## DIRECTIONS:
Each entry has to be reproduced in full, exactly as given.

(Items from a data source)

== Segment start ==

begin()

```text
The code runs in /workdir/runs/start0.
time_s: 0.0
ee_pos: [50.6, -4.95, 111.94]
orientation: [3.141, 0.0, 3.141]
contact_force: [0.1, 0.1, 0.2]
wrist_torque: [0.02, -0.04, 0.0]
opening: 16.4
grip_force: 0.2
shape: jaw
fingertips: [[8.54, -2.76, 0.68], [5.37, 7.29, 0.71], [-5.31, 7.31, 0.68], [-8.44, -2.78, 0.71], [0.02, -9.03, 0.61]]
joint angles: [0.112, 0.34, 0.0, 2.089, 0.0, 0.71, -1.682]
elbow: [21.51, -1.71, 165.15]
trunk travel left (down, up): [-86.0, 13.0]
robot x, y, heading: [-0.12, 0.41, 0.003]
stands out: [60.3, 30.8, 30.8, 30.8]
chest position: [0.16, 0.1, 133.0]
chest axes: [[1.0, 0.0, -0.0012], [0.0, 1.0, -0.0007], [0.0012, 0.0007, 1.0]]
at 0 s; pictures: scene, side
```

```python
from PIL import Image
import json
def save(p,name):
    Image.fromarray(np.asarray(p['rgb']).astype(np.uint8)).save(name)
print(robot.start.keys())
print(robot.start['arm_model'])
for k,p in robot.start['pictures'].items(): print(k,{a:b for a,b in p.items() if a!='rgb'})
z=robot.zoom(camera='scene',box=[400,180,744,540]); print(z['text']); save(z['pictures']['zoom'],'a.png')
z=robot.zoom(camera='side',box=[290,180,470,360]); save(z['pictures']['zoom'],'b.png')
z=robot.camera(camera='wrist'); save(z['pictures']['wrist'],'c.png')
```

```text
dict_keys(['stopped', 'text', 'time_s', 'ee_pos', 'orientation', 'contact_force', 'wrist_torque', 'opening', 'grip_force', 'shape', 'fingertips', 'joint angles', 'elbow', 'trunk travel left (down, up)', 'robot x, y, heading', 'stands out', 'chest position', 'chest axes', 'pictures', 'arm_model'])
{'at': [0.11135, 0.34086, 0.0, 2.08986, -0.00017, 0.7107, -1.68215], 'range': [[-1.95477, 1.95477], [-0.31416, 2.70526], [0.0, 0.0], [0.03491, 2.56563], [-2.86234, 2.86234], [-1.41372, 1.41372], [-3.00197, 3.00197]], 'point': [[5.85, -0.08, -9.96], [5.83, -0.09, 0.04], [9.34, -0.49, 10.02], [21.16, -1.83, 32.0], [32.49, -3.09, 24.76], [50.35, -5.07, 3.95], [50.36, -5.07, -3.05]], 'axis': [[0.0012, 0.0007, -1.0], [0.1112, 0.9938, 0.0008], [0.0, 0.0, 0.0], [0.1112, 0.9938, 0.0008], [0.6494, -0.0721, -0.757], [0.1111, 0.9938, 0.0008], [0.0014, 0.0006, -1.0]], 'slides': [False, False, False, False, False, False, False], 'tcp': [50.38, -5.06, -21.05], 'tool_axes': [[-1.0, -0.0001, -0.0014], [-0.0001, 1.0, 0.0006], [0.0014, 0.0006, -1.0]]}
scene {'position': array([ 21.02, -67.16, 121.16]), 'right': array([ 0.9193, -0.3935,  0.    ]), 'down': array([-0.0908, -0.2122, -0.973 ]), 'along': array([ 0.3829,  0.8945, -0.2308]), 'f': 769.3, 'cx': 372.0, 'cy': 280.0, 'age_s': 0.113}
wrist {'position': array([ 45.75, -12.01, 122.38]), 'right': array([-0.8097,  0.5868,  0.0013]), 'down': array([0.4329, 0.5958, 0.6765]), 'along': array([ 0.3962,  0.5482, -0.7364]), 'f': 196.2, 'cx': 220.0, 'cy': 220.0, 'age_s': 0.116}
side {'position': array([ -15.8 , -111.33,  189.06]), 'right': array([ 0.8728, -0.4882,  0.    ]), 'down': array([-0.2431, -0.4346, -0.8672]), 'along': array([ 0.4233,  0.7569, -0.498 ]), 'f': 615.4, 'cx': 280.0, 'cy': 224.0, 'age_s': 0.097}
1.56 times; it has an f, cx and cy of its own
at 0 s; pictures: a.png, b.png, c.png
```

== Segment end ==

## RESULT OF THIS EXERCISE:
begin()

```text
The code runs in /workdir/runs/start0.
time_s: 0.0
ee_pos: [50.6, -4.95, 111.94]
orientation: [3.141, 0.0, 3.141]
contact_force: [0.1, 0.1, 0.2]
wrist_torque: [0.02, -0.04, 0.0]
opening: 16.4
grip_force: 0.2
shape: jaw
fingertips: [[8.54, -2.76, 0.68], [5.37, 7.29, 0.71], [-5.31, 7.31, 0.68], [-8.44, -2.78, 0.71], [0.02, -9.03, 0.61]]
joint angles: [0.112, 0.34, 0.0, 2.089, 0.0, 0.71, -1.682]
elbow: [21.51, -1.71, 165.15]
trunk travel left (down, up): [-86.0, 13.0]
robot x, y, heading: [-0.12, 0.41, 0.003]
stands out: [60.3, 30.8, 30.8, 30.8]
chest position: [0.16, 0.1, 133.0]
chest axes: [[1.0, 0.0, -0.0012], [0.0, 1.0, -0.0007], [0.0012, 0.0007, 1.0]]
at 0 s; pictures: scene, side
```

```python
from PIL import Image
import json
def save(p,name):
    Image.fromarray(np.asarray(p['rgb']).astype(np.uint8)).save(name)
print(robot.start.keys())
print(robot.start['arm_model'])
for k,p in robot.start['pictures'].items(): print(k,{a:b for a,b in p.items() if a!='rgb'})
z=robot.zoom(camera='scene',box=[400,180,744,540]); print(z['text']); save(z['pictures']['zoom'],'a.png')
z=robot.zoom(camera='side',box=[290,180,470,360]); save(z['pictures']['zoom'],'b.png')
z=robot.camera(camera='wrist'); save(z['pictures']['wrist'],'c.png')
```

```text
dict_keys(['stopped', 'text', 'time_s', 'ee_pos', 'orientation', 'contact_force', 'wrist_torque', 'opening', 'grip_force', 'shape', 'fingertips', 'joint angles', 'elbow', 'trunk travel left (down, up)', 'robot x, y, heading', 'stands out', 'chest position', 'chest axes', 'pictures', 'arm_model'])
{'at': [0.11135, 0.34086, 0.0, 2.08986, -0.00017, 0.7107, -1.68215], 'range': [[-1.95477, 1.95477], [-0.31416, 2.70526], [0.0, 0.0], [0.03491, 2.56563], [-2.86234, 2.86234], [-1.41372, 1.41372], [-3.00197, 3.00197]], 'point': [[5.85, -0.08, -9.96], [5.83, -0.09, 0.04], [9.34, -0.49, 10.02], [21.16, -1.83, 32.0], [32.49, -3.09, 24.76], [50.35, -5.07, 3.95], [50.36, -5.07, -3.05]], 'axis': [[0.0012, 0.0007, -1.0], [0.1112, 0.9938, 0.0008], [0.0, 0.0, 0.0], [0.1112, 0.9938, 0.0008], [0.6494, -0.0721, -0.757], [0.1111, 0.9938, 0.0008], [0.0014, 0.0006, -1.0]], 'slides': [False, False, False, False, False, False, False], 'tcp': [50.38, -5.06, -21.05], 'tool_axes': [[-1.0, -0.0001, -0.0014], [-0.0001, 1.0, 0.0006], [0.0014, 0.0006, -1.0]]}
scene {'position': array([ 21.02, -67.16, 121.16]), 'right': array([ 0.9193, -0.3935,  0.    ]), 'down': array([-0.0908, -0.2122, -0.973 ]), 'along': array([ 0.3829,  0.8945, -0.2308]), 'f': 769.3, 'cx': 372.0, 'cy': 280.0, 'age_s': 0.113}
wrist {'position': array([ 45.75, -12.01, 122.38]), 'right': array([-0.8097,  0.5868,  0.0013]), 'down': array([0.4329, 0.5958, 0.6765]), 'along': array([ 0.3962,  0.5482, -0.7364]), 'f': 196.2, 'cx': 220.0, 'cy': 220.0, 'age_s': 0.116}
side {'position': array([ -15.8 , -111.33,  189.06]), 'right': array([ 0.8728, -0.4882,  0.    ]), 'down': array([-0.2431, -0.4346, -0.8672]), 'along': array([ 0.4233,  0.7569, -0.498 ]), 'f': 615.4, 'cx': 280.0, 'cy': 224.0, 'age_s': 0.097}
1.56 times; it has an f, cx and cy of its own
at 0 s; pictures: a.png, b.png, c.png
```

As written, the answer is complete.